Cerró las bocas de aquellos que le decían que se merecía su enfermedad y que se lo había buscado por drogadicta, y se hizo voluntaria. En el momento en el que las guerras de los Balcanes asolaba la antigua Yugoslavia, decidió embarcarse a Bosnia y ayudar allí durante años. “Era el trabajo de mi vida”. Pero esta enfermedad, crónica, que te va consumiendo día a día y te deja sin defensa ante cualquier patología, seguía ahí. Y ella no se trataba. “Al final mis compañeros me dijeron que me pusiera los tratamientos que estaban saliendo antes de que fuera a peor”.
“Tengo osteoporosis, calambres musculares, y como he trabajado cargando y moviendo cosas tengo dolores de ello también"
Ahora el tratamiento contra el VIH es una pastilla sin apenas efectos secundarios. Un tratamiento retroviral que si se sigue a rajatabla hace que el virus sea indetectable y que no se transmita por ninguna vía. Hace 30 años, cuando aparecieron los primeros tratamientos, estos te tumbaban en la cama, y eso en la mejor de las suertes. “Estuve 15 días ingresada en el psiquiátrico por el tratamiento que tomé entonces”.

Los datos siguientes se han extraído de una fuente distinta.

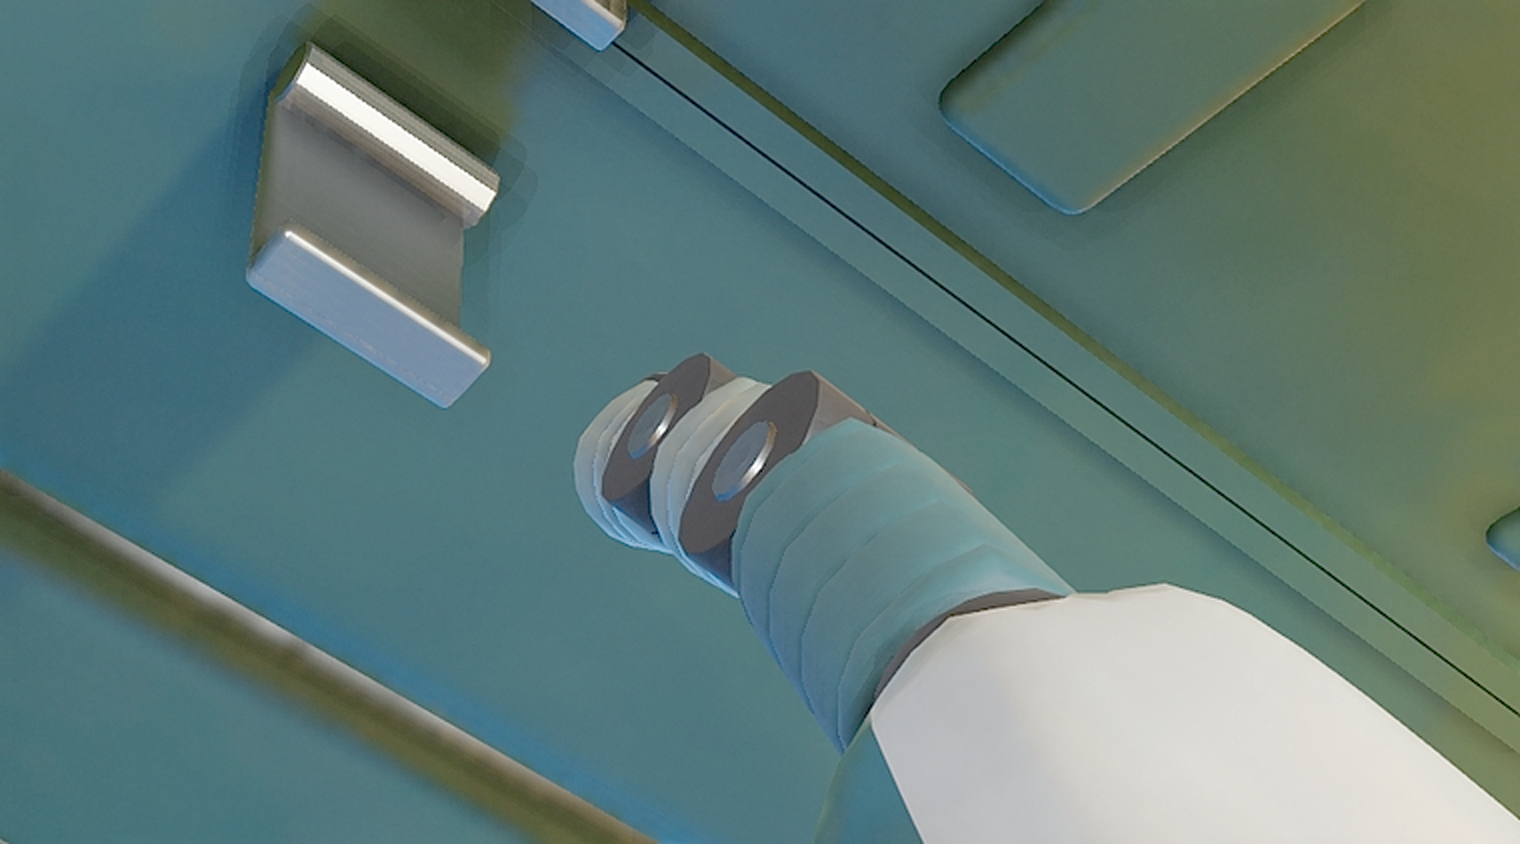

Empezó a ver cosas raras, a sentir cosas extrañas. Tenía pesadillas, decía cosas sin sentido, reía hasta ahogarse. Se inventaba historias, se creía que tenía superpoderes, que había venido al mundo a salvarlo, que podía comunicarse con todos telepáticamente, que veía el futuro… “Acusé a mi amiga, con la que vivía, de ser una espía soviética y de estar echándome algo en el zumo de naranja”. Su amiga, asustada, la ingresó. Ya se ha recuperado de ese episodio de brote psicótico, aunque le costó años, tuvo una leucoencefalopatía multifocal progresiva que le dificultó caminar, expresarse, le impedía leer e incluso tuvo que llevar por un tiempo pañal.
Con la llegada de los nuevos retrovirales ya no ha vuelto a sufrir un episodio igual. Tampoco tiene que preocuparse por si transmite el virus como cuando era más joven. Pero sí que tiene que enfrentarse a distintas patologías que no sabe si se deben a la edad, al tratamiento o a una mezcla. “Tengo osteoporosis, calambres musculares, y como he trabajado cargando y moviendo cosas tengo dolores de ello también”. Es, una de esos supervivientes con VIH que se hacen mayores, que se enfrentan al estigma y a la experiencia de ser de las primeras generaciones en envejecer con sida.